Create a new dialogue in the topic “Customer status” and condition bot-answers. If a user says yes, the bot should ask for customer’s number, otherwise it can hand over directly a ticket to pre-sales team. This is done by adding conditions to your bot which compare the value of the variable $customer_status$ to strings “yes” and “no” and if a condition is fulfilled, the respective bot-answer will be returned:

  • If a user is not yet a customer, the bot will directly open a ticket for an agent with a skill “sales support” (different skills can be defined in advance in channel settings).
  • If a user is a customer, the bot will jump to a topic “Customer number”.

The variable $customer_status$ is allowed to store only the values “yes” or “no”, therefore you need your bot to be able to respond in case a user writes something else. Using a wildcard * as user input, you can create a fallback bot response to any other text that a user writes prompting a user that a “yes” or “no” is expected at this point.

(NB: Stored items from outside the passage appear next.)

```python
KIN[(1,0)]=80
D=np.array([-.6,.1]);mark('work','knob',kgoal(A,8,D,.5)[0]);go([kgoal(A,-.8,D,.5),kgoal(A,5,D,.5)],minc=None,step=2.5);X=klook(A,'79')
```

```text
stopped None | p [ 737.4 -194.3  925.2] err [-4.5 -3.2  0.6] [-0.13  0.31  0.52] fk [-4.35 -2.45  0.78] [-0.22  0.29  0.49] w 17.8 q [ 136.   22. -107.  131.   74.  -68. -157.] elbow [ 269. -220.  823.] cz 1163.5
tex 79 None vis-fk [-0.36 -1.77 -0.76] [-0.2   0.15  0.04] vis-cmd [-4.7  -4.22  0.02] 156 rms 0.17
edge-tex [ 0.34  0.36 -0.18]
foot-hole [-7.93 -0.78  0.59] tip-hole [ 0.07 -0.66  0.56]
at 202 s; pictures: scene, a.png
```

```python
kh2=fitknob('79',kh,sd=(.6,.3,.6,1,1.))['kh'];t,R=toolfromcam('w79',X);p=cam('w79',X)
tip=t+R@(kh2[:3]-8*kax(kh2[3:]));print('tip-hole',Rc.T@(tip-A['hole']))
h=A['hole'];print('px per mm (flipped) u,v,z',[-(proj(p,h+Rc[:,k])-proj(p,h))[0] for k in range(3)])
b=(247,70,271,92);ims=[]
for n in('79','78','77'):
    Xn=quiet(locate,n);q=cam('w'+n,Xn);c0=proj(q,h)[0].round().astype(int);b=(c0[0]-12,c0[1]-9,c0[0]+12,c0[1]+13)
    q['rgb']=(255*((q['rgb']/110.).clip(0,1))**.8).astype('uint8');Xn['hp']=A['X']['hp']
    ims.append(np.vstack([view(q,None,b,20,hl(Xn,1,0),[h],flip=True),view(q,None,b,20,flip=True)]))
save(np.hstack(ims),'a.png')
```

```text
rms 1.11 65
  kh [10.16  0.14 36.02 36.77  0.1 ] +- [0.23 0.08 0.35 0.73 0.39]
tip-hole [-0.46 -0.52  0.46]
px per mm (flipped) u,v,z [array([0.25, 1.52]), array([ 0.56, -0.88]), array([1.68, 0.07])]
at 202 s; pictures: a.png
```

Set up the topic «Customer number“ in a similar fashion: it should include two dialogues, one covering the case when a a user writes his/her customer number and the bot hands over to an agent with  a skill „customer support“ and another a dialogue with a wildcard for the bot to respond to everthing else. What your bot will respond to an unrecognized user input is up to you: maybe it will prompts a user to enter his customer number again, or (not to be too annoying) directly hand over to an agent who should then in a live conversation try to find out a customer number.


5. Final improvements

First, go back to the „welcome“ dialogue and improve it a bit:

  • First, change „hi“ to a wildcard. You never know what a user is going to write to start a conversation in the channel. But whenever he/she does write something, the bot will great and start the dialogue flow.
  • Create two conditions in the dialogue: if user’s customer name is already known (conditions reads: if $name$ is not empty), the bot should great a user by name and ask a user what his problem is; otherwise, ask for a name.

As a last step, improve the dialogue $user_question$ by creating conditions:

  • If users customer status is „yes“ – direct to customer support
  • If user customer status – „no“ – direct to sales support
  • If everything else: ask for the customer status…

And here is the complete structure you get:

You are now set! Try it out 😊

PS: This is a minimal version of a chatbot that can of course be expanded. For instance, you may want to create a database (referred to as „datamodels“ in our system) containing all records of your registered customers and sinchronize it with your CRM via API. You can check whether a customer number a user enters indeed exists in the database. Or even more that, you could ask for the customer number as a first step and if a customer is found get his/her first name from the database, skipping an unnecessary step of asking a user for his name. Countless possibilities are possible here. Have fun exploring and creating!